In Ethiopia, Dire Dawa sits along a different logic altogether, shaped by rail connectivity and trade corridors that prioritize movement over destination appeal. Visitors are often not tourists in the conventional sense but traders, workers and transit passengers moving through a logistics-driven urban system.

IATA-linked studies on corridor cities suggest that such locations frequently evolve into hybrid economies where tourism is incidental to infrastructure rather than driven by attraction-based demand.
Across these cities, a consistent pattern becomes visible once the surface differences are set aside. Tourism growth is no longer primarily anchored in landmarks, scenery or branding narratives.
It is increasingly determined by infrastructure, airports, roads, trade corridors and administrative decentralization. This is why secondary cities are rising not as curated destinations but as functional urban systems absorbing economic activity that carries tourism as one of its byproducts.
The risks embedded in this transition are equally structural. Hospitality capacity does not always expand in step with demand. Governance structures often remain fragmented between national ministries and local authorities.
Infrastructure gaps persist in transport, utilities, and digital connectivity. And because many of these cities are tied to broader economic cycles, whether commodity prices, political stability or regional trade flows, their tourism trajectories remain sensitive to external shocks.
WHO and IOM frameworks on urban growth further underline that service systems, particularly health and mobility infrastructure, often lag behind rapid urban expansion, indirectly shaping visitor confidence and operational resilience.
Over the next two to three years, the direction of travel is unlikely to change, but its intensity will vary. Airport expansion plans, regional trade integration under frameworks such as the African Continental Free Trade Area and the steady rise of business travel within Africa will reinforce the position of secondary cities as functional nodes in a distributed tourism system.

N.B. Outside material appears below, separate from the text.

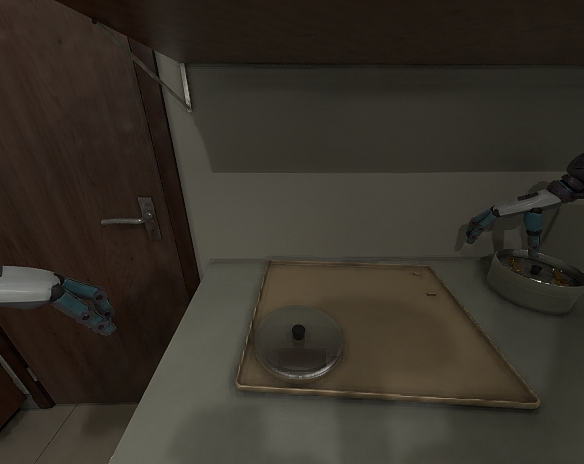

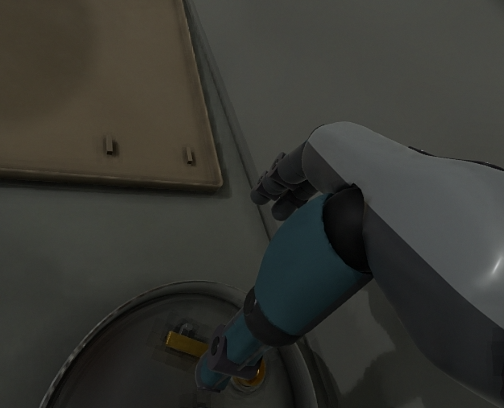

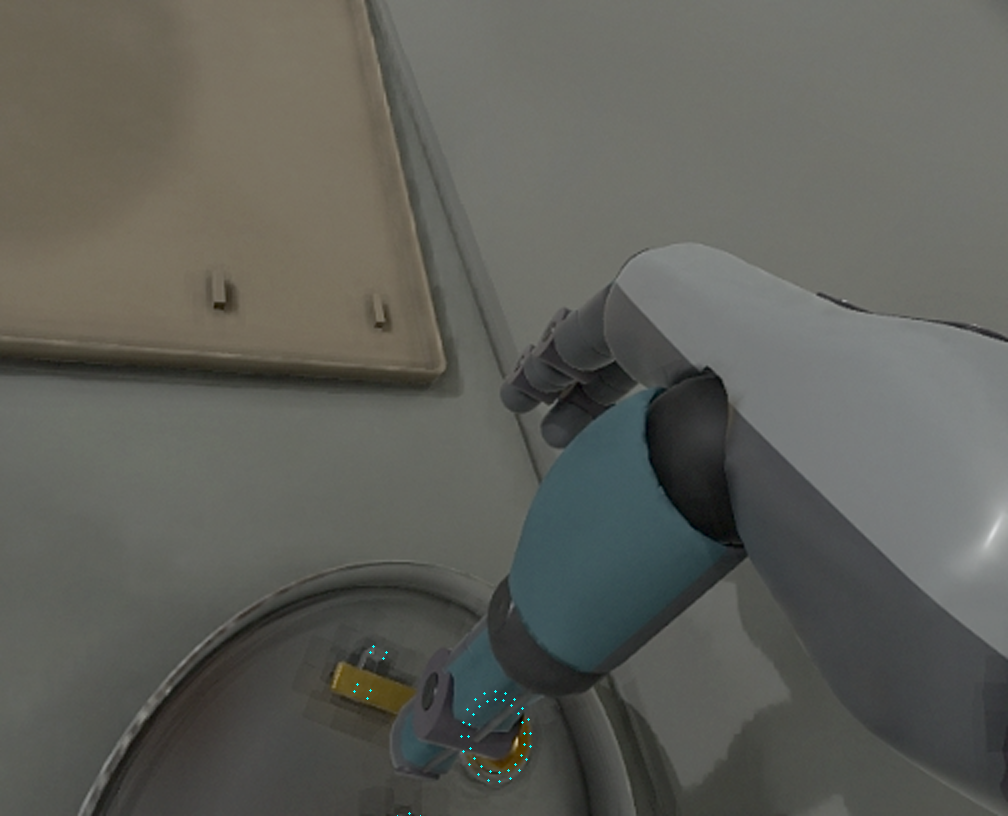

At the same time, digital discovery platforms are already reducing the dominance of traditional tourism marketing hierarchies, allowing less prominent cities to appear in travel flows without formal branding campaigns.
What is emerging is not a replacement of Africa’s established destinations, but a widening of its tourism geography into something more fragmented and economically grounded.
The continent’s visitor economy is gradually aligning itself with patterns of trade, infrastructure and urban development rather than with the static map of attractions that once defined it.
Seen from that perspective, cities like Kisumu, Arusha, Huye, Gqeberha, Lubumbashi, Tamale, Mombasa and Dire Dawa are not “new destinations” in the conventional sense. They are nodes in a changing system where tourism is no longer an isolated industry but a reflection of how people move, work, trade and connect across space.
Tourism in Africa, in other words, is no longer simply about where people go. It is becoming a quiet record of how the continent itself is being reorganized.